On Tuesday, the San Francisco-based company revealed it had confidentially filed for an IPO, signaling a return to independence and ambition. Though details remain sealed until the filing becomes public, the timing is bold. Figma’s last valuation stood at $12.5 billion, based on a May 2024 secondary share sale that gave early investors and employees a chance to cash out. Its roster of backers—Sequoia Capital, Greylock, Index Ventures, Kleiner Perkins, Andreessen Horowitz, IVP is packed with names known for steering their portfolio companies toward public markets.

Still, going public is just one part of Figma’s broader activity in recent months.

Even as it prepares for life as a standalone public company, Figma appears keen to influence the broader creative software space, this time, not as an acquisition target, but as a competitor with reach. Adobe, its onetime suitor, recently made headlines with a strategic investment in Synthesia, the UK-based AI video generation platform. Synthesia claims to serve over 70% of the Fortune 100 and just hit $100 million in annual recurring revenue. Its CEO Victor Riparbelli characterized Adobe’s investment as validation of a shared goal: “democratizing high-quality content creation.”

While Adobe sets its sights on enterprise AI video, Figma has been working to enhance its own AI capabilities. Over the past year, it launched several new products, Dev Mode, Variables, Advanced Prototyping and completed the acquisition of Diagram, an AI startup. The push reflects not only a response to AI-native competitors but also a shift in user expectations. Field has said that while rapid prototyping with AI is powerful, what users really need is a bridge between ideation and execution.

That bridge is now being built by a growing set of rivals.

Nowhere is this more visible than in Figma’s simmering conflict with Lovable, an early-stage Swedish startup built around the concept of “vibe coding” where users describe a product in natural language and the system generates both the code and interface. Lovable recently introduced a feature called “Dev Mode,” triggering a cease-and-desist from Figma, which holds a trademark on the term.

On the surface, it’s a classic IP dispute. But the context makes it more complicated. “Dev mode” is a common shorthand across the software industry, found in tools from Google, Apple, Microsoft, and countless open-source projects. Figma’s trademark only applies to the stylized phrase “Dev Mode,” not the generic “developer mode,” yet critics argue that such a claim amounts to overreach.

Lovable’s CEO Anton Osika hasn’t backed down. In an interview with TechCrunch, he said the company has no plans to rename the feature. He also took a jab at Figma’s focus on legal posturing instead of product innovation, saying Lovable continues to win customers away from legacy design tools.

Figma, for its part, said it hasn’t sent similar letters to companies like Microsoft because those products fall under “a different category of goods and services.” That admission only reinforces the competitive undertone of the dispute: Lovable is being taken seriously.
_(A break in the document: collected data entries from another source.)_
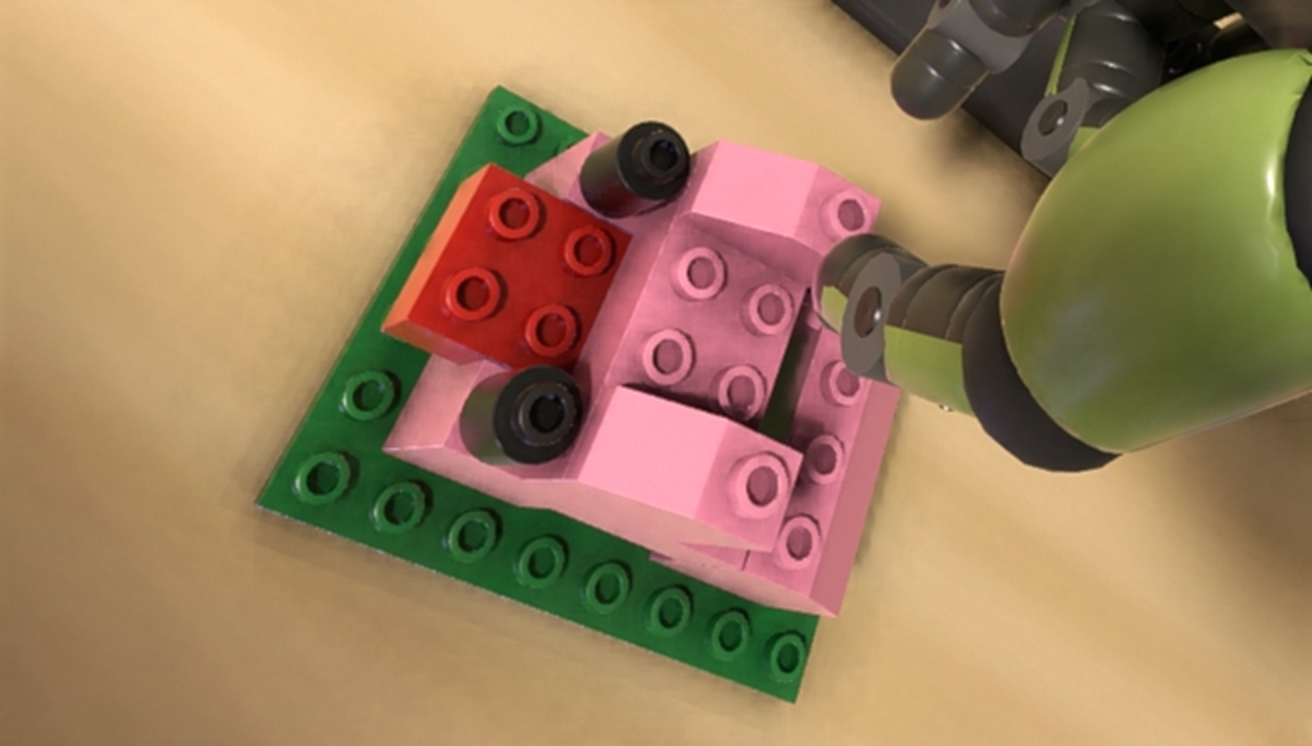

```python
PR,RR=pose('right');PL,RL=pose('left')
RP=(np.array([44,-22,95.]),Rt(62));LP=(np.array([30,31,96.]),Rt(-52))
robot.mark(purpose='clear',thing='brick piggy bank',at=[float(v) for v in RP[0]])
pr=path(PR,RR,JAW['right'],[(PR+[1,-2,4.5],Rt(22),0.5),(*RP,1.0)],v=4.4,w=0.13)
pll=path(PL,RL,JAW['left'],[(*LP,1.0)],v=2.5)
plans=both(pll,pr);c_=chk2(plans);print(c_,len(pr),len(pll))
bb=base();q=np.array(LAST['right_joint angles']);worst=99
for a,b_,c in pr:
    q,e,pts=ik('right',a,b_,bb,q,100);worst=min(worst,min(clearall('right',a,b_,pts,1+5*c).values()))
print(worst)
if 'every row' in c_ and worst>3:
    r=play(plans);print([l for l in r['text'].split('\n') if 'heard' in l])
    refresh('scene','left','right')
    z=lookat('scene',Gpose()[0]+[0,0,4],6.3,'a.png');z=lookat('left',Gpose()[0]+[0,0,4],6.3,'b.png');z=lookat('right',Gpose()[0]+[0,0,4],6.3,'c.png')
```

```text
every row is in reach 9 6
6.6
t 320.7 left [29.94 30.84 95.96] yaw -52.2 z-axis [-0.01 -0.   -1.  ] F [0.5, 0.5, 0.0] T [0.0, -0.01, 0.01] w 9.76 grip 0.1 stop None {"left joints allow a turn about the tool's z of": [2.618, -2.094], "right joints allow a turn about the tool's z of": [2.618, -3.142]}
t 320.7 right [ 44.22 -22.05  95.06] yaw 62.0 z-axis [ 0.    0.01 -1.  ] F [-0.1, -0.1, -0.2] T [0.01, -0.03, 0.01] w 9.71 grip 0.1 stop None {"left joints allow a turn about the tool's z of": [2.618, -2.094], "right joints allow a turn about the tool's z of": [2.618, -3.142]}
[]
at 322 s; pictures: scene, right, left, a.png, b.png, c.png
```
Ironically, the two companies are also linked through a shared workflow. A new integration with Builder.io allows users to export Figma designs directly to Lovable, creating a seamless flow from mockup to full-stack app, no developers required. 
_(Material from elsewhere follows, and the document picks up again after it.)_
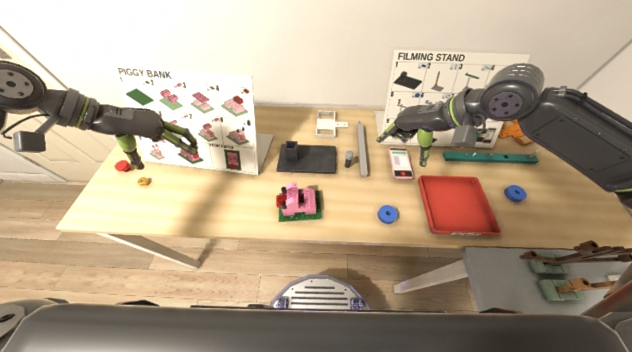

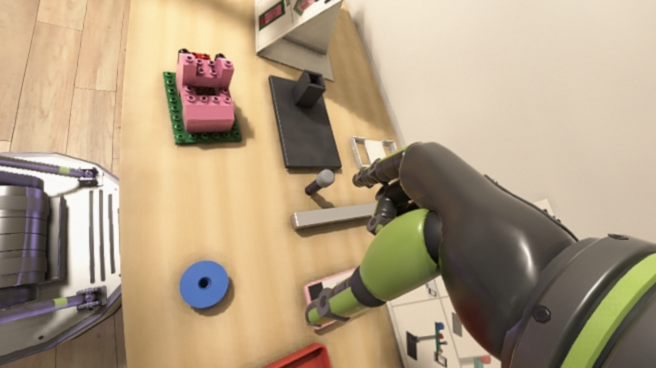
Just seven months ago, a Reddit thread from a group of laid-off designers painted a different picture locked out of Figma before being told they’d lost their jobs, unable to retrieve years of design work that now lives behind corporate firewalls. For some, it was their first job out of college and now they’re job hunting without portfolios.
Regulators had expressed concern that Adobe’s acquisition would eliminate a key competitor, pushing both companies to consider divesting core products like Adobe’s Photoshop or Illustrator, or even Figma Design itself. This comes at a time when Trump’s aggressive trade tariffs have already rattled public markets, leading to the delay of major IPOs like Klarna and more.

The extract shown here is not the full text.